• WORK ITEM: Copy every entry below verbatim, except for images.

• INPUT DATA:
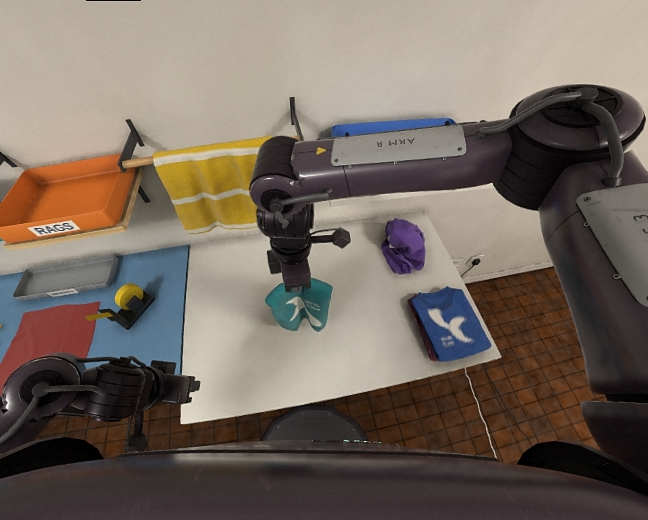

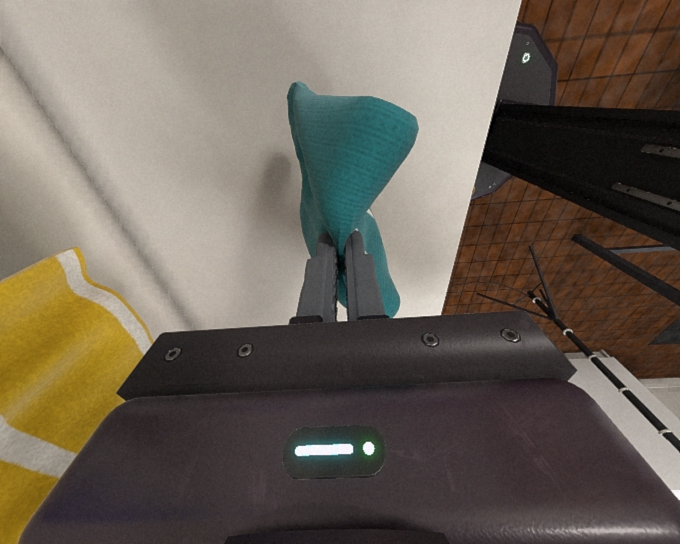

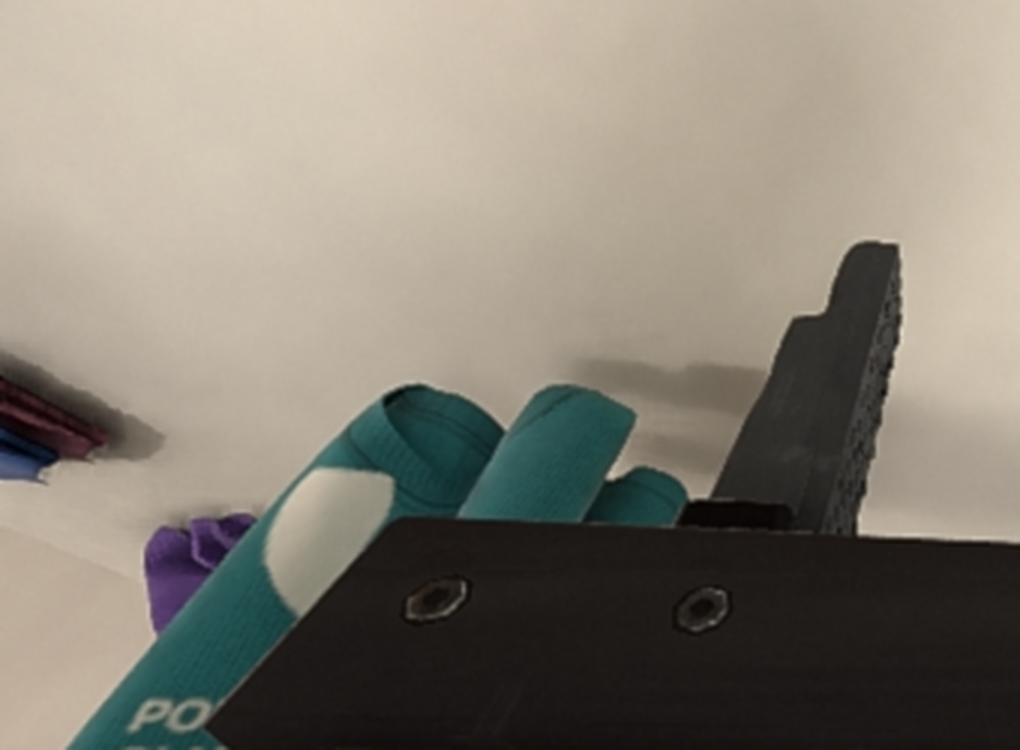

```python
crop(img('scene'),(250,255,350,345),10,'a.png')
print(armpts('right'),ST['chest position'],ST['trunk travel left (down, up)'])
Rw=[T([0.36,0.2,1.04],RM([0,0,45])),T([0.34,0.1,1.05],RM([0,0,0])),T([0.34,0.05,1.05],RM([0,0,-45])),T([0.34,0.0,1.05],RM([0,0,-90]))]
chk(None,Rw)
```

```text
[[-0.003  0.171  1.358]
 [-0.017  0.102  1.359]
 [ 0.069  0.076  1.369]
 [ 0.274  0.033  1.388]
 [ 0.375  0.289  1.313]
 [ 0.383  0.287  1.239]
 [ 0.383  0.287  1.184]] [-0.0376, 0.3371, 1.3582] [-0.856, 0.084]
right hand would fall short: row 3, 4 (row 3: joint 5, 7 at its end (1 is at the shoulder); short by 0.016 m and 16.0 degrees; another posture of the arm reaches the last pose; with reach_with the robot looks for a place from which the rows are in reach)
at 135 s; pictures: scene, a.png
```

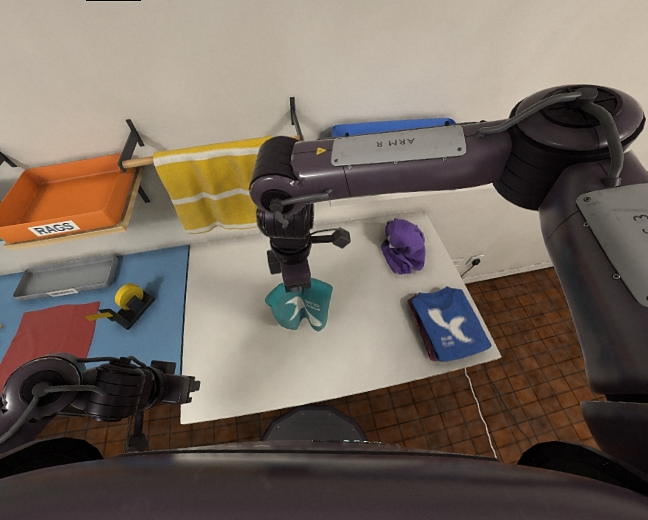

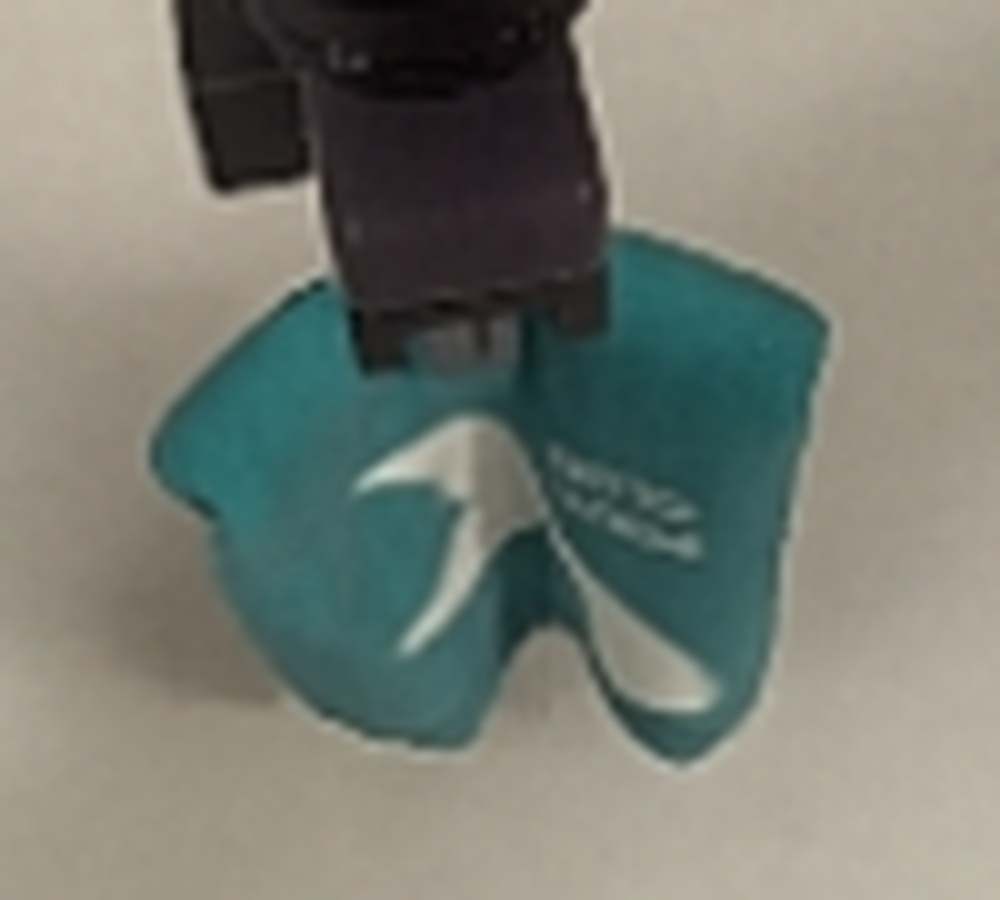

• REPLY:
```python
crop(img('scene'),(250,255,350,345),10,'a.png')
print(armpts('right'),ST['chest position'],ST['trunk travel left (down, up)'])
Rw=[T([0.36,0.2,1.04],RM([0,0,45])),T([0.34,0.1,1.05],RM([0,0,0])),T([0.34,0.05,1.05],RM([0,0,-45])),T([0.34,0.0,1.05],RM([0,0,-90]))]
chk(None,Rw)
```

```text
[[-0.003  0.171  1.358]
 [-0.017  0.102  1.359]
 [ 0.069  0.076  1.369]
 [ 0.274  0.033  1.388]
 [ 0.375  0.289  1.313]
 [ 0.383  0.287  1.239]
 [ 0.383  0.287  1.184]] [-0.0376, 0.3371, 1.3582] [-0.856, 0.084]
right hand would fall short: row 3, 4 (row 3: joint 5, 7 at its end (1 is at the shoulder); short by 0.016 m and 16.0 degrees; another posture of the arm reaches the last pose; with reach_with the robot looks for a place from which the rows are in reach)
at 135 s; pictures: scene, a.png
```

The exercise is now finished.